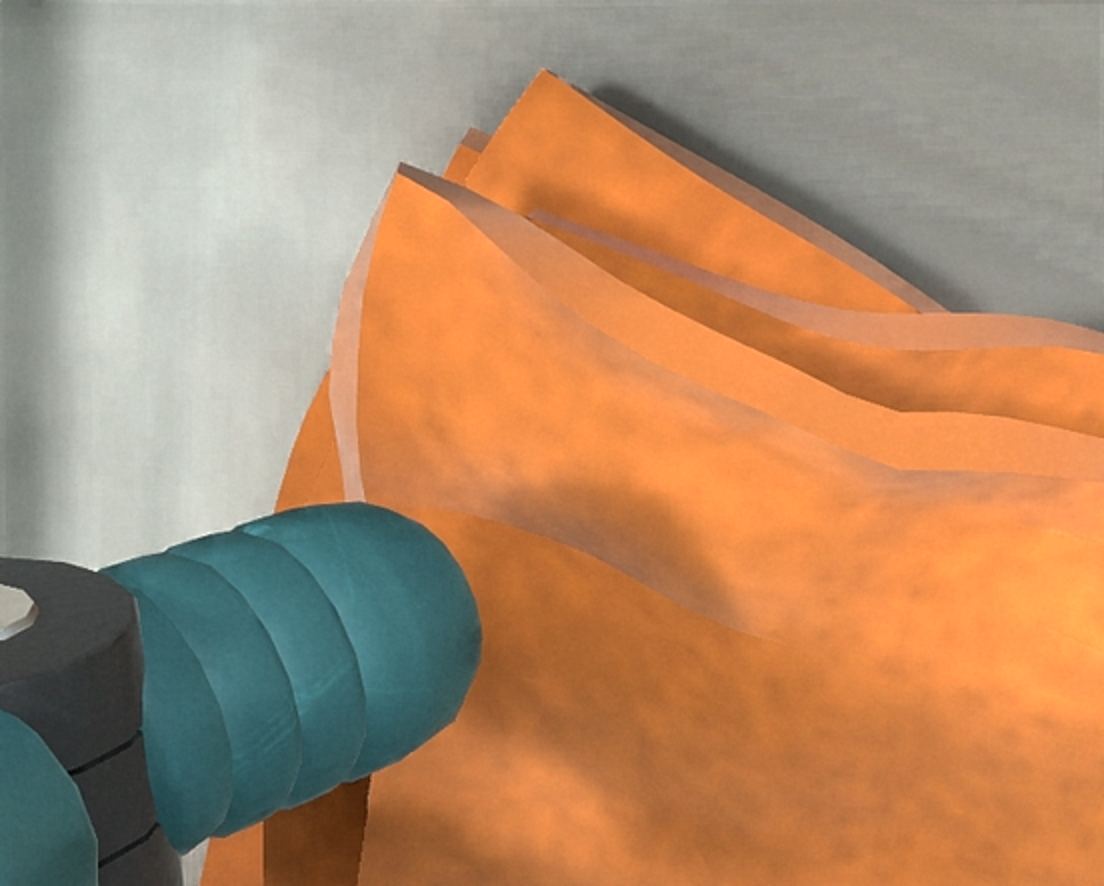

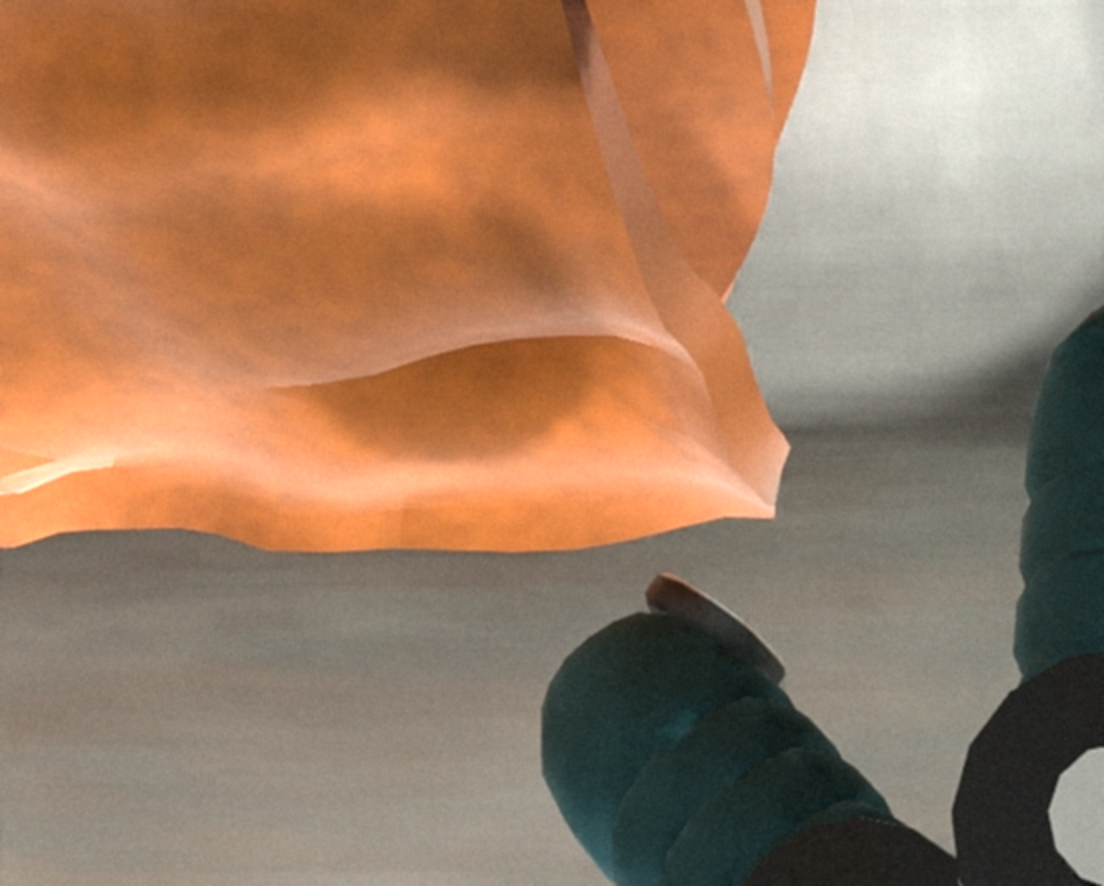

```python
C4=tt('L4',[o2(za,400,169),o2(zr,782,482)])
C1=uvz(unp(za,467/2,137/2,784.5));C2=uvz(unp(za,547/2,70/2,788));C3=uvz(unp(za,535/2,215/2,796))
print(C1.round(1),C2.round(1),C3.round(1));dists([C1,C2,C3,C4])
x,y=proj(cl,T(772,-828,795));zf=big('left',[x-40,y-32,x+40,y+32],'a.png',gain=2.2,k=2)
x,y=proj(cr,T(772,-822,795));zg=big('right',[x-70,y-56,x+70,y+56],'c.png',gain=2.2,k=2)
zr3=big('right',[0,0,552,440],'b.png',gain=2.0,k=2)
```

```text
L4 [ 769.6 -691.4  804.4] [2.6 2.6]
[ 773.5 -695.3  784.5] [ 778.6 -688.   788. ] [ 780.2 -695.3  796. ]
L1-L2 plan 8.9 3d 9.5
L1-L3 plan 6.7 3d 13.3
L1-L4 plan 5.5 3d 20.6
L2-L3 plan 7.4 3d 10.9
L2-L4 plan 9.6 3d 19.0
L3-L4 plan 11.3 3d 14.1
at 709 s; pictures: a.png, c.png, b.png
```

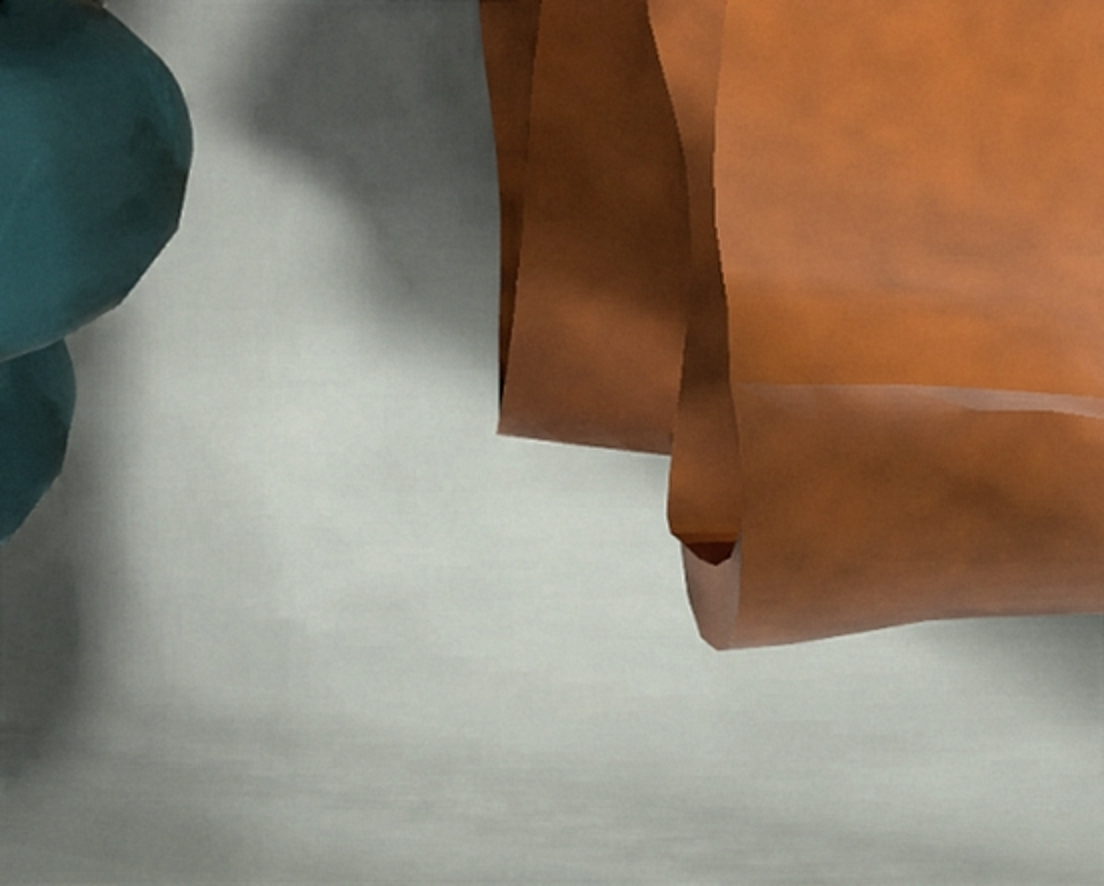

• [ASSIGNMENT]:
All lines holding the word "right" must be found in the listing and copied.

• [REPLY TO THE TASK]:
x,y=proj(cr,T(772,-822,795));zg=big('right',[x-70,y-56,x+70,y+56],'c.png',gain=2.2,k=2)
zr3=big('right',[0,0,552,440],'b.png',gain=2.0,k=2)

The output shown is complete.